Report: Millennials Represent 43% of Non-Pay-TV Subs
24 Jan, 2017 By: Erik Gruenwedel
Millennials (consumers ages 18 to 34) don’t subscribe to conventional pay-TV services. Indeed, the demo represents nearly 50% of the domestic cordless population that eschews cable, satellite and/or telco TV service, according to new from British research firm GfK.
Millennials, instead, rely on streaming video and online TV, spending 65% of their viewing time streaming via a TV set or other connected device. That’s almost double compared with cordless Boomers (ages 53 to 71), who spend the majority (56%) of their viewing time watching live TV.
In a study of 25,000 respondents, GfK found Millennials who have cut the pay-TV cord (versus those who never had pay-TV) are more likely to stream video via YouTube, Netflix, Hulu, and Amazon Prime Video. They also over-index for smaller entity apps such as Crunchy Roll, Twitch and Adult Swim.
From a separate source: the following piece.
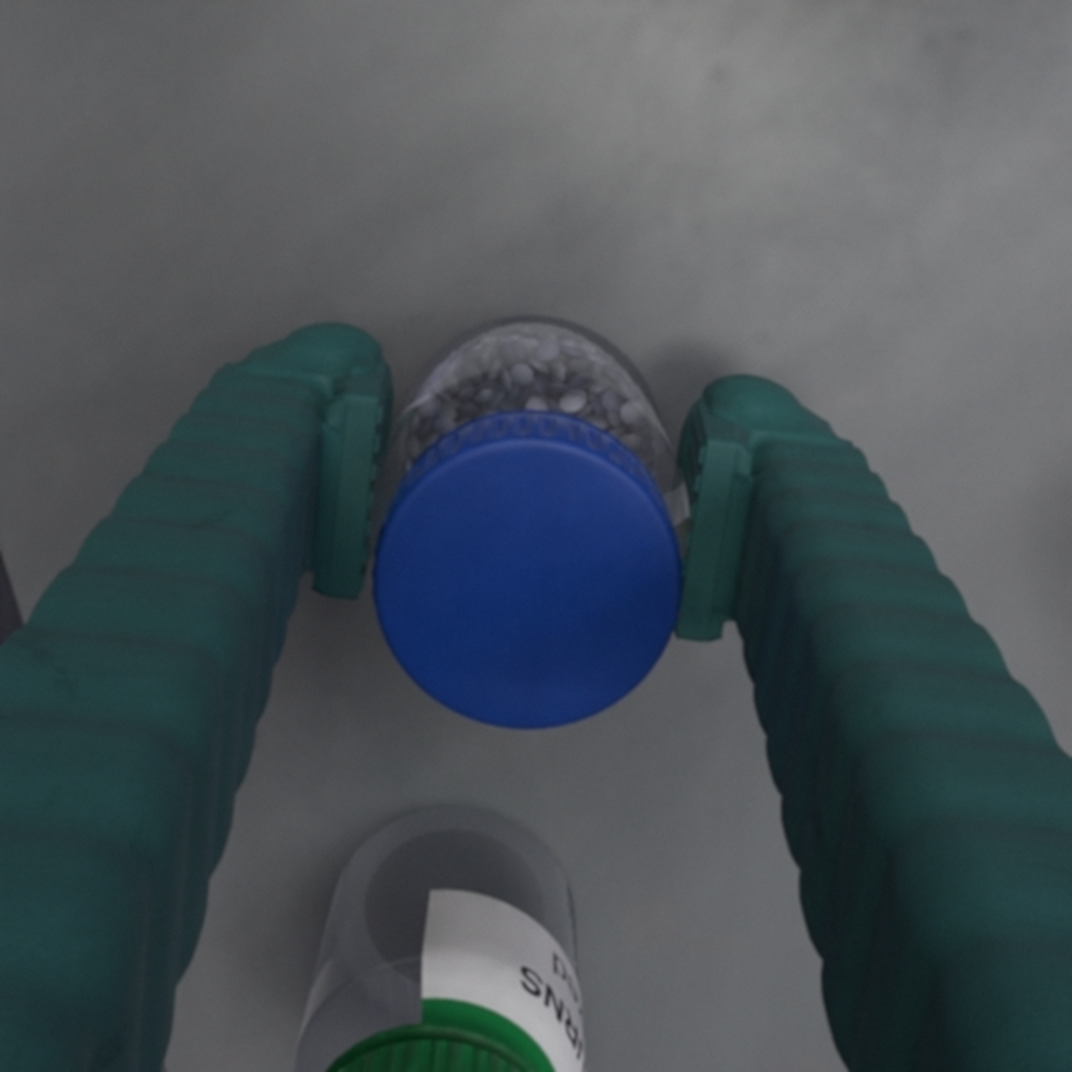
The demo is the reason online TV services such as Sling TV, PlayStation Vue, DirecTV Now and Charter Spectrum TV Plus exist, in addition to SVOD services HBO Now, Showtime, Starz, Acorn TV and Dove Channel, among others.
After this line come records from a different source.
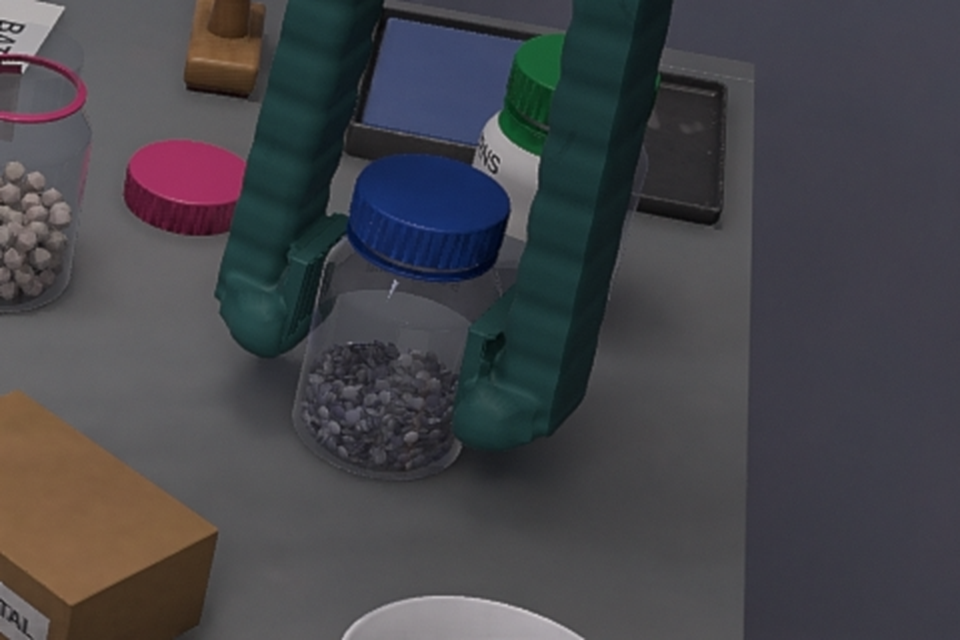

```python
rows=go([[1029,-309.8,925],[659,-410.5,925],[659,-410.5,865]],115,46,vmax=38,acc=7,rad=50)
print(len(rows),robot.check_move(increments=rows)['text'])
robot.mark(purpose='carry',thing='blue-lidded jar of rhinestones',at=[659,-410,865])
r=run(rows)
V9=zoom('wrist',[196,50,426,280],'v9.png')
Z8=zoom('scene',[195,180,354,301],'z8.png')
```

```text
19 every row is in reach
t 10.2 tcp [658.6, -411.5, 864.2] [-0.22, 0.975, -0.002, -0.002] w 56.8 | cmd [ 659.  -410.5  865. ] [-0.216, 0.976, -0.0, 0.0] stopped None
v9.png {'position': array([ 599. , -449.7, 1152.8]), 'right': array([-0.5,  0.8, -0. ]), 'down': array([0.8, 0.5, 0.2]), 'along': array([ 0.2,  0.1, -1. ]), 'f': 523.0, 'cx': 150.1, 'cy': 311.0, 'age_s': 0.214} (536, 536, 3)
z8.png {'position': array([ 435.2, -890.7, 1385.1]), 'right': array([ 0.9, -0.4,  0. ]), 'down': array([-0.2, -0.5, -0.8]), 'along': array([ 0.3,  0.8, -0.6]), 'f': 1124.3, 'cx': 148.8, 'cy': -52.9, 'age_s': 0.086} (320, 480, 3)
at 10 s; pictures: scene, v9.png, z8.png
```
Cordless Millennials define television as something consumed on any device — a TV, laptop, smartphone or tablet. They are most likely to go to a specific show on a streaming service — with 34% citing on-demand access as their default viewing strategy.
The study also found the demo represents heavy streamers, heavy binge viewers, but minimal TV consumers overall.